Part 44
“Yo~” cengirnya merekah. Lalu, kedipan sebelah mata. “Kenalin, Wen Junhui. Bukan siapa-siapa, so don't bother. Cuma lagi perlu beli obat terus ngeliat Beta cantik ini jaga toko~“
Bila jarak mereka dekat, mungkin Tuan Wen sudah mengecup punggung tangan Tuan Seo. Untungnya (atau sialnya), puntiran telinga lah yang datang kemudian.
“ADEDEDEDEDEH—”
“Tolong dimaafin,” ucap Tuan Kwon pada Tuan Seo, sebelum melanjutkan dengan senyuman dingin. “Aku akan melatihnya lebih baik lagi supaya nggak terulang hal yang sama, Dokter.”

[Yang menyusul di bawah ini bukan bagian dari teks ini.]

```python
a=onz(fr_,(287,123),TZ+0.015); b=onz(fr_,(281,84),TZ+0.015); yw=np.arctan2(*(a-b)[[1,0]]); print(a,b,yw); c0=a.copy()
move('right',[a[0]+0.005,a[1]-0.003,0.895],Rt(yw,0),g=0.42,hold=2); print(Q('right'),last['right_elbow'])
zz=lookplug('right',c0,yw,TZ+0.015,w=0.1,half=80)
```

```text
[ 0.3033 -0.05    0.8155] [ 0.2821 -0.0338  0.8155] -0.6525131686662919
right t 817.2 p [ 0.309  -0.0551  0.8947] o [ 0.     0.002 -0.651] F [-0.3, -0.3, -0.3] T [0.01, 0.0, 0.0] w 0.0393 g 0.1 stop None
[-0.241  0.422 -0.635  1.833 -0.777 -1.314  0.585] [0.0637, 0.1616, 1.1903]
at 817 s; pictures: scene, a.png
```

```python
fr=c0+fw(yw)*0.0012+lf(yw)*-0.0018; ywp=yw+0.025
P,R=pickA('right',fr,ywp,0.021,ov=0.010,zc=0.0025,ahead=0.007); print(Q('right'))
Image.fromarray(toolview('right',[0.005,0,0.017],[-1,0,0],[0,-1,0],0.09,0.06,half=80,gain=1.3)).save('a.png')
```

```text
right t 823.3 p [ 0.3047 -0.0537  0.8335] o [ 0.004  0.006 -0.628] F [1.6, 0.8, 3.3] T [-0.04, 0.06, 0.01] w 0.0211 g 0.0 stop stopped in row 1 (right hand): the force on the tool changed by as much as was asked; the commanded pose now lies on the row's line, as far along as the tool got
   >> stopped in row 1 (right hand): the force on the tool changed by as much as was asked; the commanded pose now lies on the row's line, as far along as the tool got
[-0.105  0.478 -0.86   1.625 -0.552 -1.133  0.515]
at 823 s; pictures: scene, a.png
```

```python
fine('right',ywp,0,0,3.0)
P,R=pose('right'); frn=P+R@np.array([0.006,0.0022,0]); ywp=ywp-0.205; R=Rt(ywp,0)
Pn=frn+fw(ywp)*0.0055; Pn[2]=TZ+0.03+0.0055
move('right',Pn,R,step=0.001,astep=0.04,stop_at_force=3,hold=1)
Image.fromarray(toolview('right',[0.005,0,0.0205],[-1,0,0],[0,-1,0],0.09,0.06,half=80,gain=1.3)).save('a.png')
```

“Aku bukan anjing!” protes Tuan Wen.
“Wag your tail like that again, I'll spay you.”
Mata gelap itu berkilat mengancam. Semua bungkam mendadak. Sambil menggerutu, Tuan Wen membuang muka, balik bersandar ke konter. Tuan Kwon menghela napas.
“Apa obatnya sudah semua?”
“Oh, saya sudah berikan pada Tuan Wen,” jawab Tuan Seo.
“OK. Good,” lalu, Omega itu menelengkan kepala. “Kim Mingyu. Benar, bukan? Kim Mingyu si anak pungut.”
Ada sesuatu seperti jarum menusuk jantungnya, membuat dadanya sedikit sakit. Sudah lama tidak ada yang menyebutnya seperti itu. Ia mengulang-ulang di dalam kepala bahwa ia tidak boleh membiarkan emosinya mengambil alih, bahwa bila ia menyakiti orang di hadapannya itu, ia bisa memulai perang dunia lagi.
“Kebetulan. Bawa aku dan Jun ke istana, Kim Mingyu.”
“Istana?” tanyanya.
Kali ini, entah bagaimana, senyuman Tuan Kwon berubah. Lebih hangat, lebih...manusiawi.
“Ada yang perlu aku beritahu ke Kak Cheol.”